Publicly funded family planning clinics provide contraceptive services to about seven million women each year. Without these services, unintended pregnancy rates would be nearly 50% higher for all women and about two-thirds higher among low-income women. According to recent Guttmacher research, 1.4 million unintended pregnancies, which would likely result in about 640,000 unintended births and 600,000 abortions, are averted each year because of these services. Research shows that these services save $4.3 billion in public funds. Nationally, every $1.00 invested in helping women avoid pregnancies they do not want saves $4.02 in Medicaid expenditures that otherwise would be needed—in addition to providing clear benefits to individual women and their families by helping them avoid unintended pregnancies and plan the pregnancies they do want.
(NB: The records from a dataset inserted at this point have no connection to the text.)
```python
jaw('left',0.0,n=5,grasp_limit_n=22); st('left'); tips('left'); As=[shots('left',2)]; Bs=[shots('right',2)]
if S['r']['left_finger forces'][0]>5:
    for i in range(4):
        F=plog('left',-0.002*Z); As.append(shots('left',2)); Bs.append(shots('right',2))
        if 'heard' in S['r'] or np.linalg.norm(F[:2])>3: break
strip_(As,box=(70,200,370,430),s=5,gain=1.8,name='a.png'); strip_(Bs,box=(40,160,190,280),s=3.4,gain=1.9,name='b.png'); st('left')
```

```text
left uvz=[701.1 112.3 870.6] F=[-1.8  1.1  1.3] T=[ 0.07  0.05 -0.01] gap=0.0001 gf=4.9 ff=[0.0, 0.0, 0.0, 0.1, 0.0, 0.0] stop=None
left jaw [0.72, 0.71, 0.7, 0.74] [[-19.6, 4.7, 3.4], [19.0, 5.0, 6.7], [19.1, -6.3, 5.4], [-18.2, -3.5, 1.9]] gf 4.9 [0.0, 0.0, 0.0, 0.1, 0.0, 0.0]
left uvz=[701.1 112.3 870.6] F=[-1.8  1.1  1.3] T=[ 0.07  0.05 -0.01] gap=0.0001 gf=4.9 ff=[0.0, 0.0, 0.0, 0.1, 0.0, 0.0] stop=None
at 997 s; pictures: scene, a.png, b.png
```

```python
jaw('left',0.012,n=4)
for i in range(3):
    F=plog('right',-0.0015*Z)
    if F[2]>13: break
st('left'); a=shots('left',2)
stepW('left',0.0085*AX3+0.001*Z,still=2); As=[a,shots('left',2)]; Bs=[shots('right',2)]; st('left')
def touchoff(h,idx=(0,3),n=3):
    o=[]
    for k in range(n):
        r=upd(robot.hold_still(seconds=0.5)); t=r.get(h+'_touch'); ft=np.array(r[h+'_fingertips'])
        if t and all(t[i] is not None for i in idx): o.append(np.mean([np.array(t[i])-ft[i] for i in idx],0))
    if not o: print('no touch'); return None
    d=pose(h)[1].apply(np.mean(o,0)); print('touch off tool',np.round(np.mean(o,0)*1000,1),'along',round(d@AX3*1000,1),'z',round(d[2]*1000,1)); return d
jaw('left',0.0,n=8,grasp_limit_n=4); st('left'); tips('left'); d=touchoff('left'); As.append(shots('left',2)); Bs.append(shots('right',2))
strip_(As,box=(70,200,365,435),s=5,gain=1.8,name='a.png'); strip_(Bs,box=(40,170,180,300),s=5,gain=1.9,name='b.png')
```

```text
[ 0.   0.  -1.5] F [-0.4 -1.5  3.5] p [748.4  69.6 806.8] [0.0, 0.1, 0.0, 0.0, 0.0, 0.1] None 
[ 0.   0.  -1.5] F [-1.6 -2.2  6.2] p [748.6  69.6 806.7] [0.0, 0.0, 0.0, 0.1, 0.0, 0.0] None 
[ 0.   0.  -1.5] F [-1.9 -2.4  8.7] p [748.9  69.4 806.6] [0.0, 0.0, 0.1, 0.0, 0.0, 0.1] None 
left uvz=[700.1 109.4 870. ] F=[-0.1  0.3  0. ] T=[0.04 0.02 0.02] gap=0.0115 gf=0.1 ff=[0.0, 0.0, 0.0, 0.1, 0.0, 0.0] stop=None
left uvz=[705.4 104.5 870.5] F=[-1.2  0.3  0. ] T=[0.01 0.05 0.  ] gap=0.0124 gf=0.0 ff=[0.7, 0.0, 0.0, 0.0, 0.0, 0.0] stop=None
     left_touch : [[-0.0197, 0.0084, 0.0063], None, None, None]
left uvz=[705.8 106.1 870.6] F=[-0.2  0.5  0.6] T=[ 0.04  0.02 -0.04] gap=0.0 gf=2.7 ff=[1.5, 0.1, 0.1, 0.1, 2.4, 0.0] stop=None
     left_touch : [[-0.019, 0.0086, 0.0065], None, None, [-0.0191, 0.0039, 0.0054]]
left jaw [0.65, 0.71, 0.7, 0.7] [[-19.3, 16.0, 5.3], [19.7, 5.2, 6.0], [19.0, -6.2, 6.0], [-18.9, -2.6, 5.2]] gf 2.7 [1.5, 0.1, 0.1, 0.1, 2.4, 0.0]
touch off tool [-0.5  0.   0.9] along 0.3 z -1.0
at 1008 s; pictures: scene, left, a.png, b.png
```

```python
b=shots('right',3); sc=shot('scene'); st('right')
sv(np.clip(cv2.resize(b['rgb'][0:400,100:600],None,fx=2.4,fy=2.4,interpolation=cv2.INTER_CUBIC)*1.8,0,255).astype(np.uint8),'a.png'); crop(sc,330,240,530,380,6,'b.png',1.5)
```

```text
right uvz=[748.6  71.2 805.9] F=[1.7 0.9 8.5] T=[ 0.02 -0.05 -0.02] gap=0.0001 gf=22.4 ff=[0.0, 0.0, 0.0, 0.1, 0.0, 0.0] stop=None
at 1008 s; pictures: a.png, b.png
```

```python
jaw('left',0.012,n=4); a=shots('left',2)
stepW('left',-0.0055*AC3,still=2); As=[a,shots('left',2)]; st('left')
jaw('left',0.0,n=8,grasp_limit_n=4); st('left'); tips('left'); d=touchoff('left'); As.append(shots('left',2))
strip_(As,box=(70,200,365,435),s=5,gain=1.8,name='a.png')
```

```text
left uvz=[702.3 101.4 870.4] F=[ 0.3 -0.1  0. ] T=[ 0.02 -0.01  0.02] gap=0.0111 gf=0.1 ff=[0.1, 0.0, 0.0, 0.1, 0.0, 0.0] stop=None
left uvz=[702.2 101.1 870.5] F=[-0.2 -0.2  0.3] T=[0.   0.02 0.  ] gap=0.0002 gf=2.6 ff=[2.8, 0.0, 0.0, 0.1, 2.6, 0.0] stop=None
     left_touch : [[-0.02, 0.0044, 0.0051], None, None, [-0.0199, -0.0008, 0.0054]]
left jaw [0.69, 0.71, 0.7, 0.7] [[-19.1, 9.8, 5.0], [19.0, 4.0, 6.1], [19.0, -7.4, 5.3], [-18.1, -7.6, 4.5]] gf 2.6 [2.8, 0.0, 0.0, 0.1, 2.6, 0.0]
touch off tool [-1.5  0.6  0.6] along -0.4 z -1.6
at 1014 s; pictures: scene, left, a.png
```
Guttmacher research has also found that each $20 million increment in new funding under the Title X family planning services program alone would help women avoid another 17,200 unintended pregnancies, including 7,000 that would end in abortion. Expanding eligibility for Medicaid-covered family planning services nationwide to the same income eligibility levels used for pregnant women would yield even greater results, further reducing unintended pregnancy and abortion by 15%, while achieving an additional $1.5 billion in net savings annually.

While in the Senate, President-elect Obama cosponsored numerous bills, such as the Prevention First Act, aimed at expanding access to contraceptives, health information and preventive services to help women avoid unwanted pregnancies. Senate Majority Leader Harry Reid (NV), himself antiabortion, reintroduced the Prevention First Act in early January, and companion legislation in the House was reintroduced soon thereafter.